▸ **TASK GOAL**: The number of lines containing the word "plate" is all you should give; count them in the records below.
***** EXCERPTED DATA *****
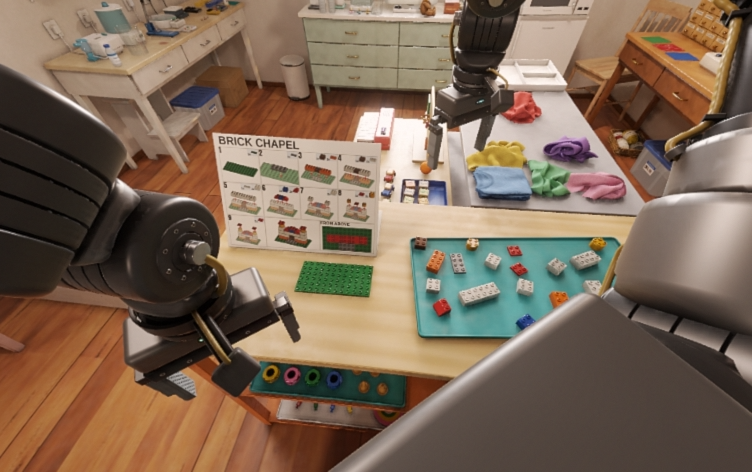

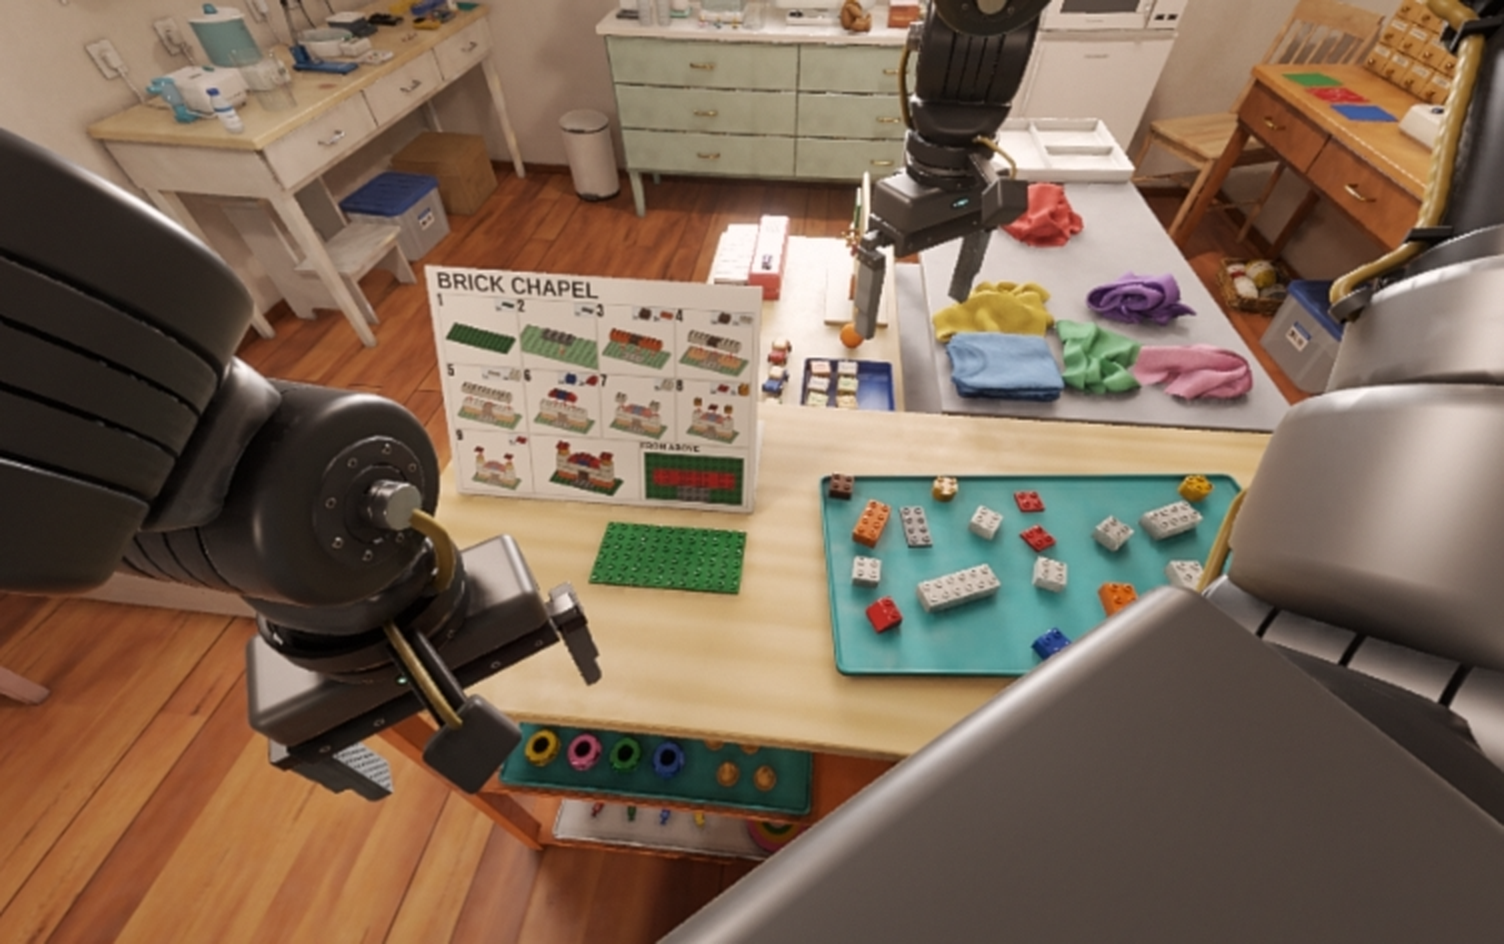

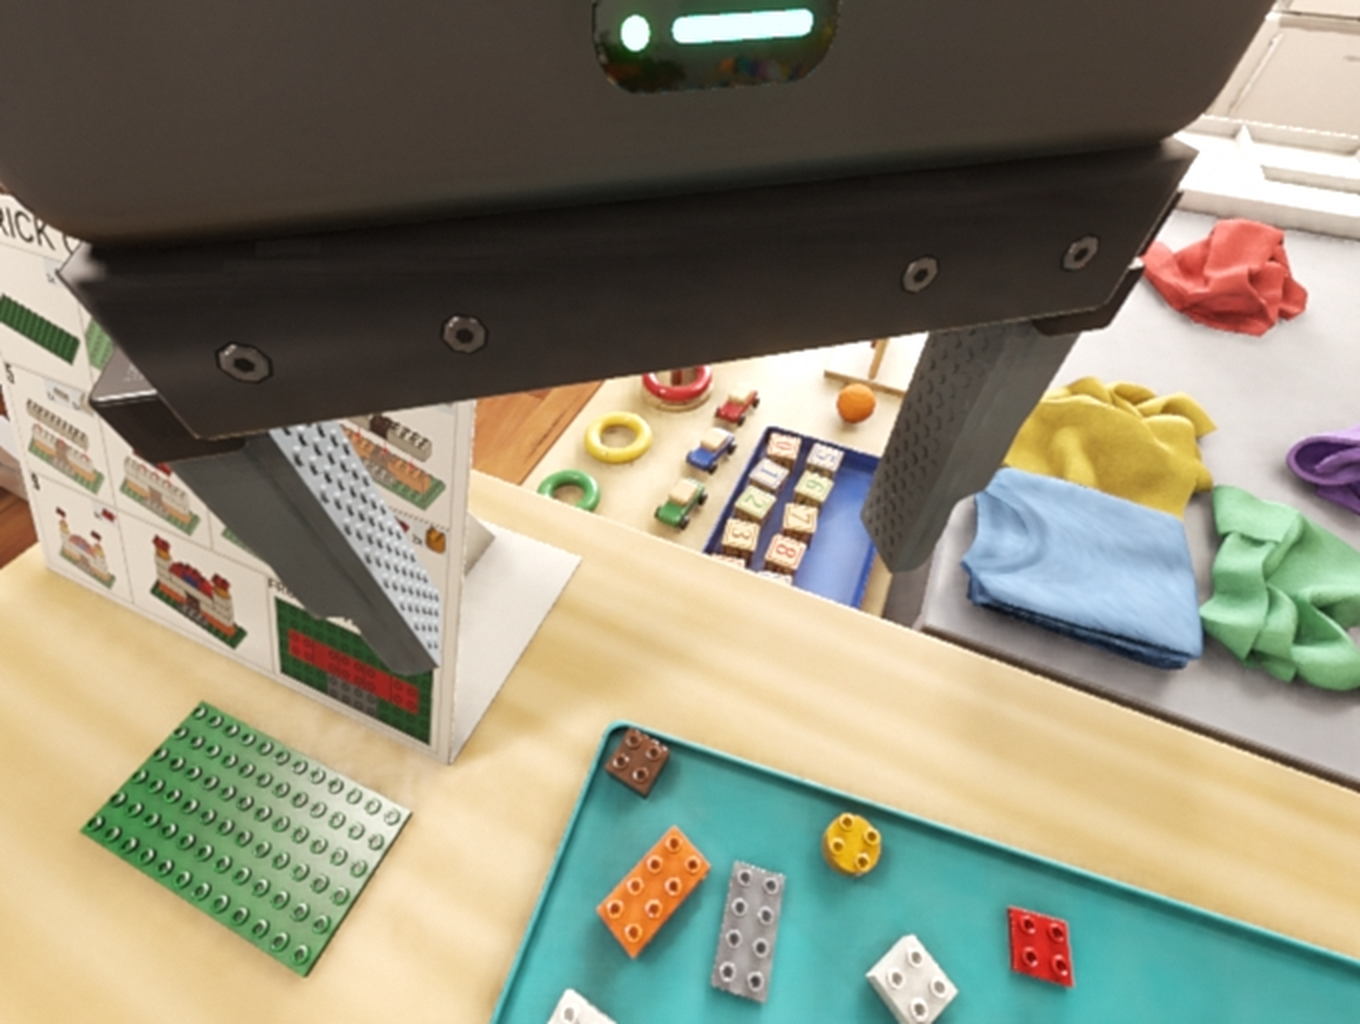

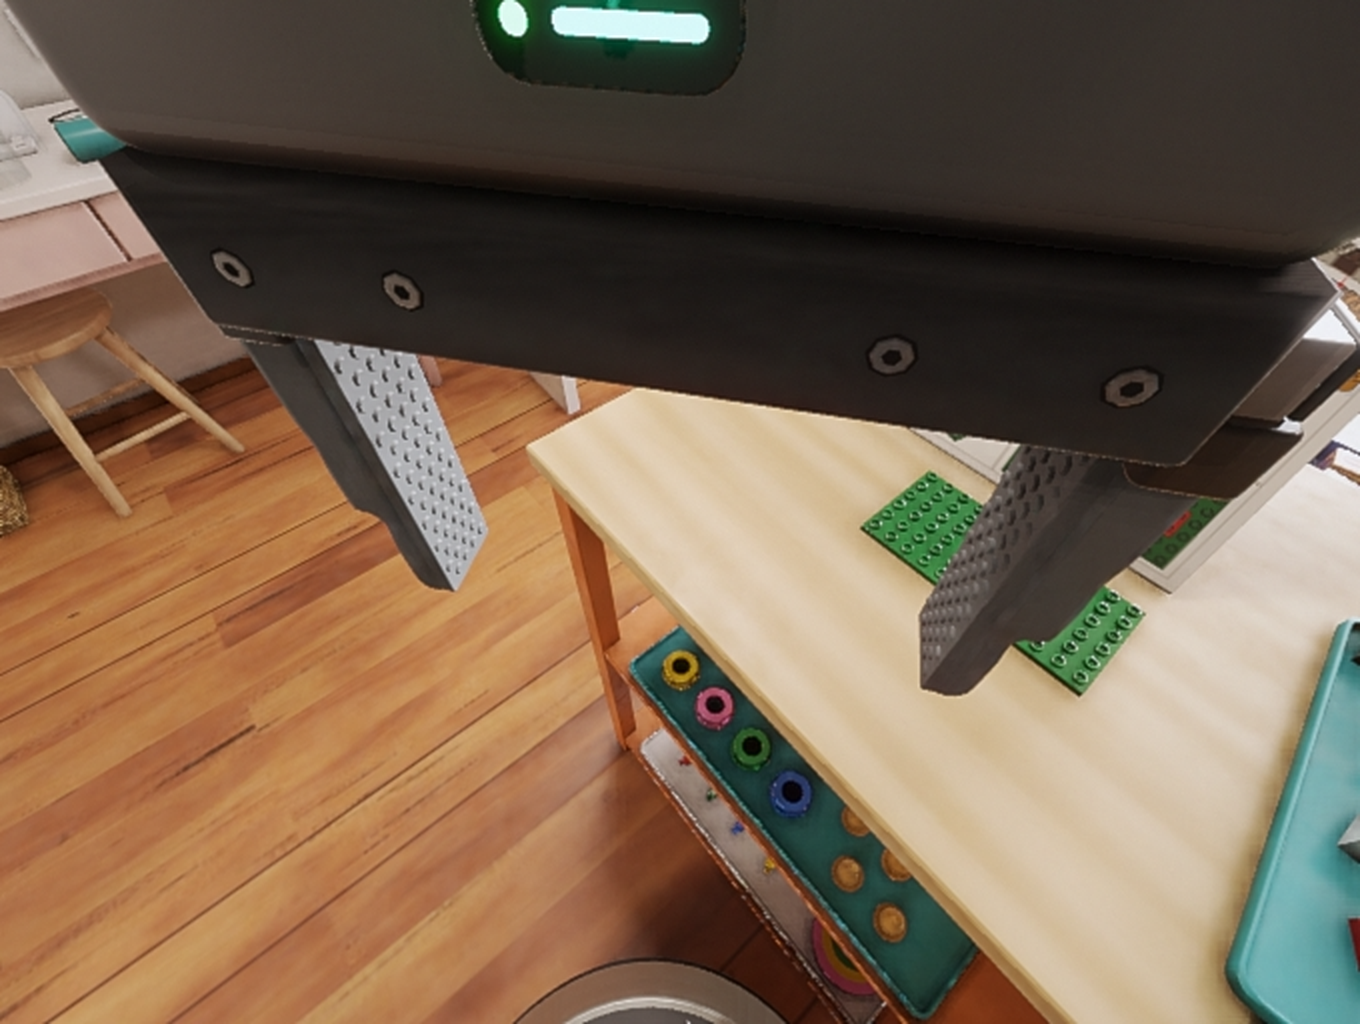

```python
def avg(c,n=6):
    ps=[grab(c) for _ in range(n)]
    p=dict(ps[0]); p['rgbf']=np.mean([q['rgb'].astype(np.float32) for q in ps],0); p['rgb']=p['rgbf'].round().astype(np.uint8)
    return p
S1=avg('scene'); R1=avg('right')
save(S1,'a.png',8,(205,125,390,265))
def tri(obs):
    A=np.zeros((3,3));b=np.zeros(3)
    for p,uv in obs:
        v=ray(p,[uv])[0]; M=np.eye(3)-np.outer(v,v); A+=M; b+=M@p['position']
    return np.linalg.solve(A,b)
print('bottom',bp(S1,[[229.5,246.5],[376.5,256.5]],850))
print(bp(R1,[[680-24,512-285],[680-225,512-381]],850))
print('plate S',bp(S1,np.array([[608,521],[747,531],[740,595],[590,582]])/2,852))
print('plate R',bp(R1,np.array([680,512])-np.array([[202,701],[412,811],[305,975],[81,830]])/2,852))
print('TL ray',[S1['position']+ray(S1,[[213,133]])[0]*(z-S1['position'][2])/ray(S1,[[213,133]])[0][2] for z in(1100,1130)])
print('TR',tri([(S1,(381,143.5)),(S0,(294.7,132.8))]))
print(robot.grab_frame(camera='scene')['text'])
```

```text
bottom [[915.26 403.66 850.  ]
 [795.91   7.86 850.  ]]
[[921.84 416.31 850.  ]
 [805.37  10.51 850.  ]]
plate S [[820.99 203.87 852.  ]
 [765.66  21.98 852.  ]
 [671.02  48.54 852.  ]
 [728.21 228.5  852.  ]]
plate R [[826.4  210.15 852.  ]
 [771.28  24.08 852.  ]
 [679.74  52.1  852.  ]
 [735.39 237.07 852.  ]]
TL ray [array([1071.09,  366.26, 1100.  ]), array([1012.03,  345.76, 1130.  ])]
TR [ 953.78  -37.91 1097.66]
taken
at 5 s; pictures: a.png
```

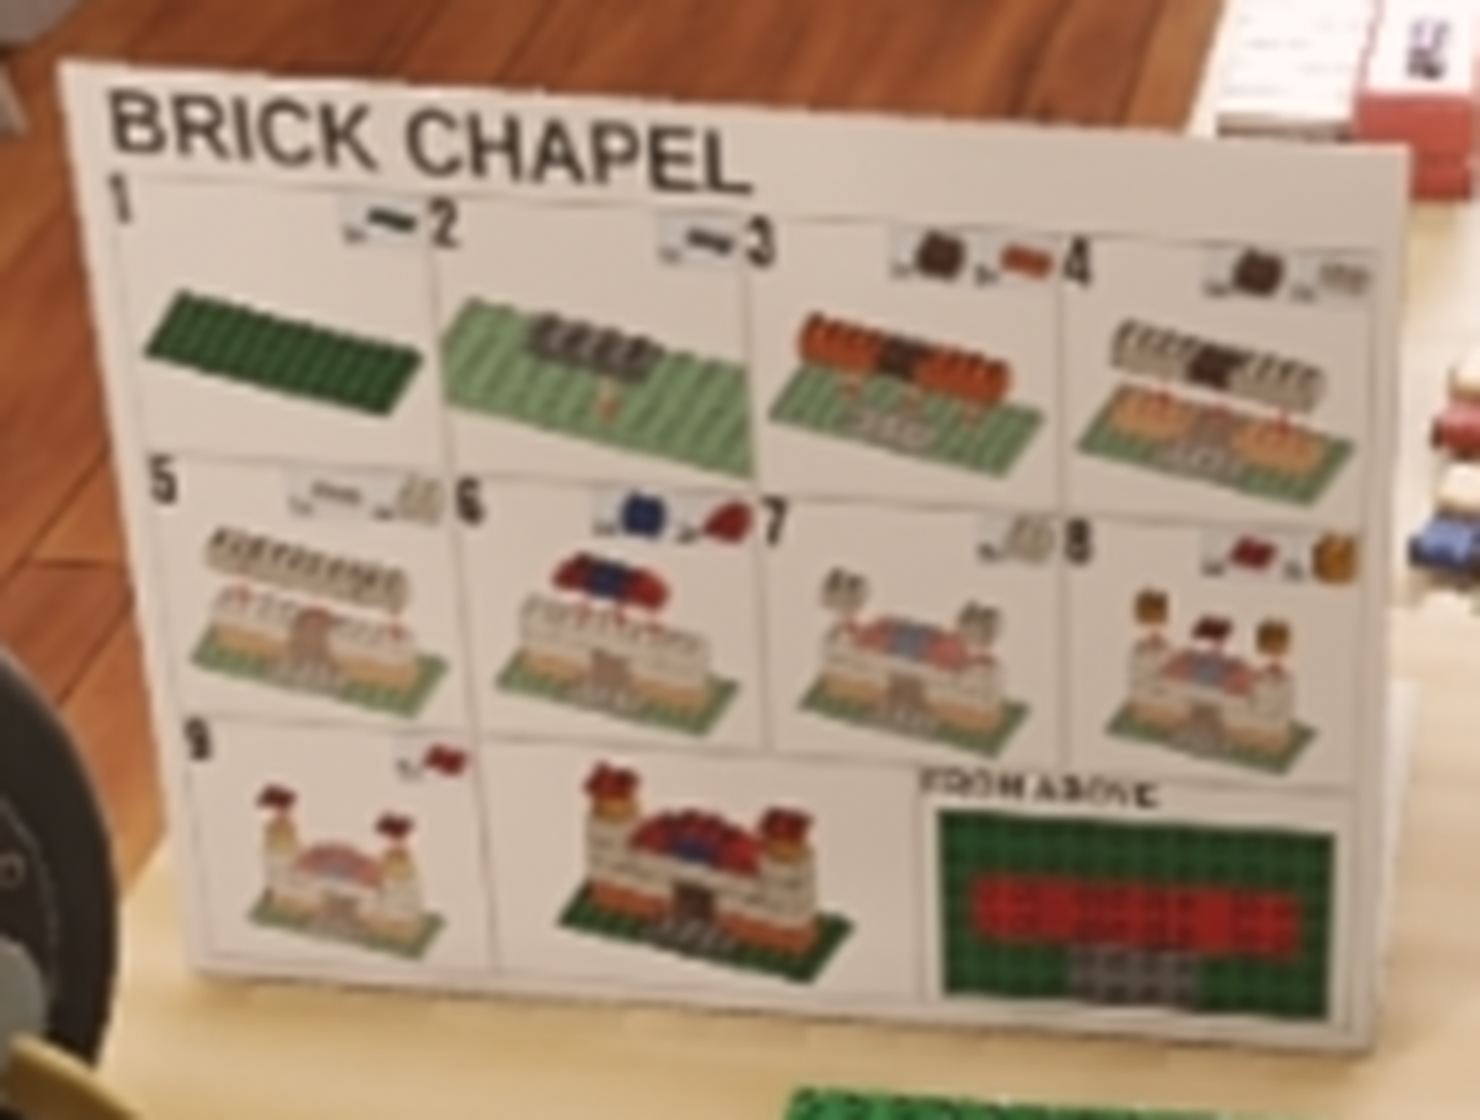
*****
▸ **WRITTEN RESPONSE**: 4